What Is DeFi (Decentralised Finance), and Will It Replace Banks?

Last updated: 3 July 2026 · By Spencer Li, CFTe


Decentralised finance, or DeFi, is a financial system that lets people lend, borrow, trade, and earn without a bank or any central middleman in between. Instead of a bank holding your money and approving your transactions, the rules run automatically as code on a blockchain (a public, shared digital ledger that records every transaction across many computers). The honest answer to “will it replace banks?” is: not yet, and maybe not fully. DeFi fixes two real problems with traditional banking, a lack of transparency and the risk of data breaches. But it brings its own problems, mainly crypto volatility, hacking risk, and almost no regulation. So today it works best as a parallel system for people who want full control of their money, not as a wholesale replacement for the banking system most of us still rely on.

Here is how it actually works, what it does well, where it breaks, and why I would not bet the house on it yet.

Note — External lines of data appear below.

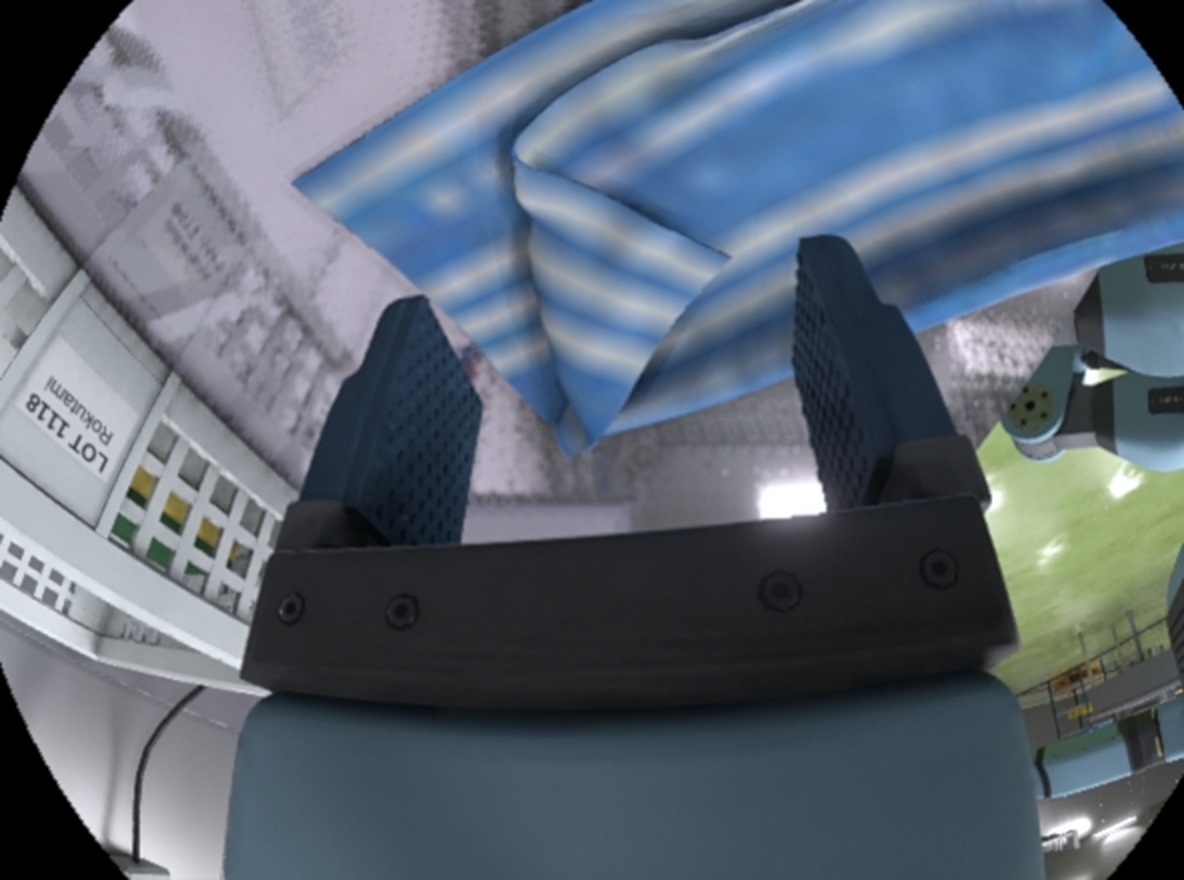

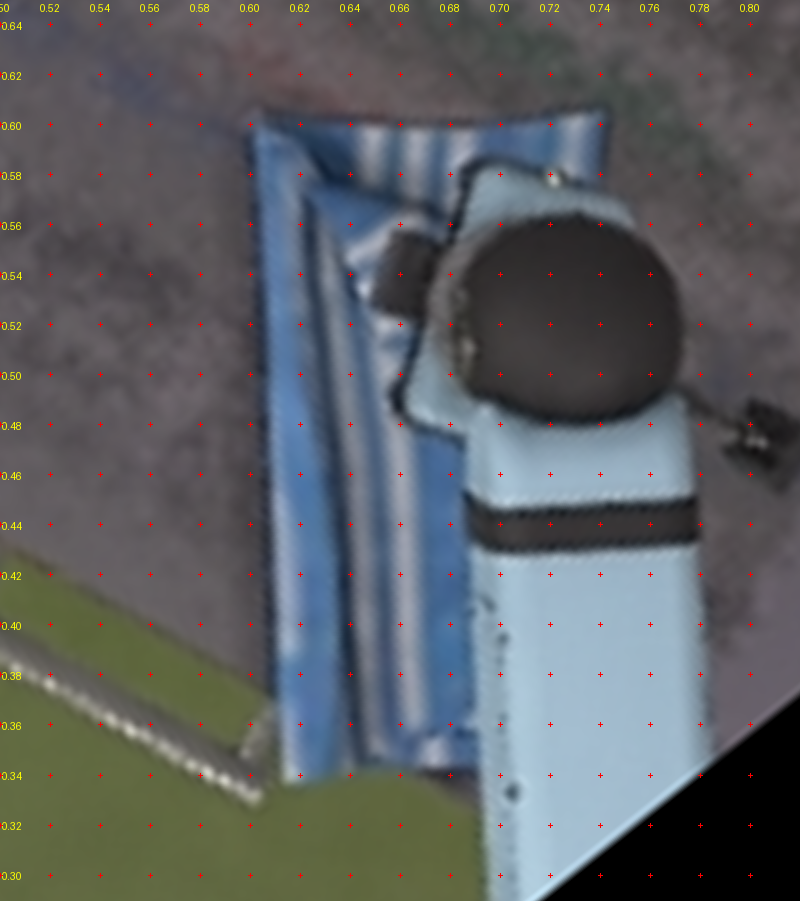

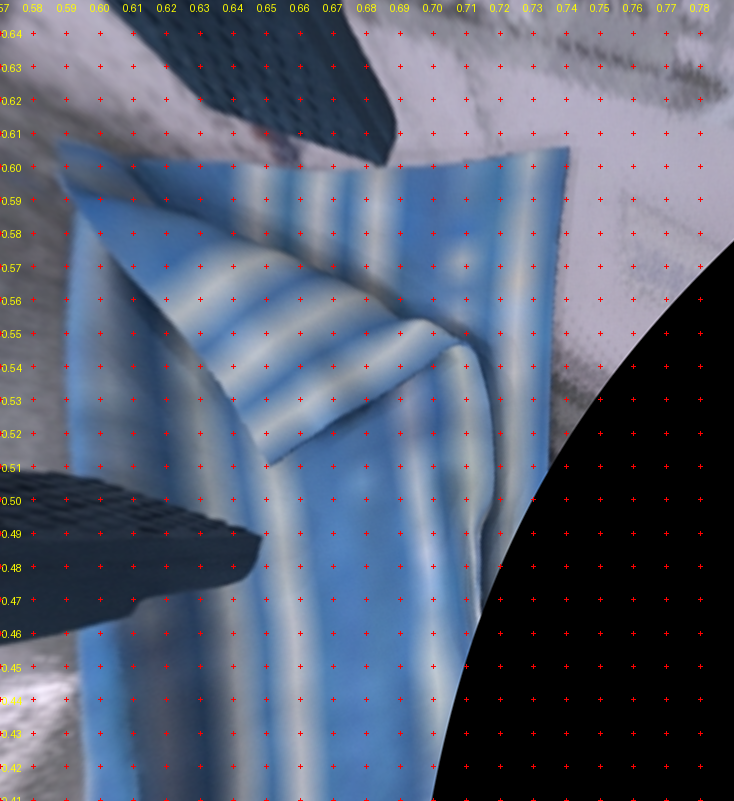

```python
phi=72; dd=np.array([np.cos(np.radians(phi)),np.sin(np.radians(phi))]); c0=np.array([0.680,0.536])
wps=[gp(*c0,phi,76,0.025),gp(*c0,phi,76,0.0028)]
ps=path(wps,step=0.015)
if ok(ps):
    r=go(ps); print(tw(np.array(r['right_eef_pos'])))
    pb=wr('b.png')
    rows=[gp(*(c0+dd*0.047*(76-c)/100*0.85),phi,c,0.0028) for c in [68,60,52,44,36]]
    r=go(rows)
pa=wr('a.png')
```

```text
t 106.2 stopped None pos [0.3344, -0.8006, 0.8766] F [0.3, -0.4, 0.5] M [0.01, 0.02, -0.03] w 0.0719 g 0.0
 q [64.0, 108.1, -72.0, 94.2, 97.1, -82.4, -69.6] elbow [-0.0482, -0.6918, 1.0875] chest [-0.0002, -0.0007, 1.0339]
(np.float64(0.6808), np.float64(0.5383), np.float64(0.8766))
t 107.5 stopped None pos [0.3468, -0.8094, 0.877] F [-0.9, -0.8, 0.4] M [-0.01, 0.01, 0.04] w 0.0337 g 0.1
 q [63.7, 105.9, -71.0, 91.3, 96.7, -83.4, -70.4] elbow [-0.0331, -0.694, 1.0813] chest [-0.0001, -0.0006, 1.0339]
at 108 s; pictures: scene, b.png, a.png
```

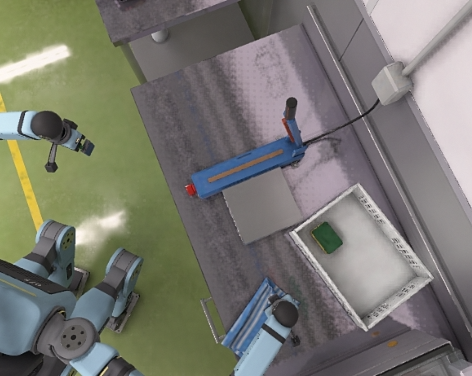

Why do we even need an alternative to banks?

We currently run on a centralised financial system, often shortened to CeFi (centralised finance), where power sits with a few central authorities. Banks, credit unions, and insurance companies control the services, and we are largely at their mercy for investing, lending, borrowing, and everyday money matters.

To be fair, this system is trusted for a reason. When you deposit money, the bank takes responsibility for it. Regulators set the standards and make everyone follow them. For most people, most of the time, that reliability is exactly what you want.

That being said, the centralised system is not without flaws. There are two big ones.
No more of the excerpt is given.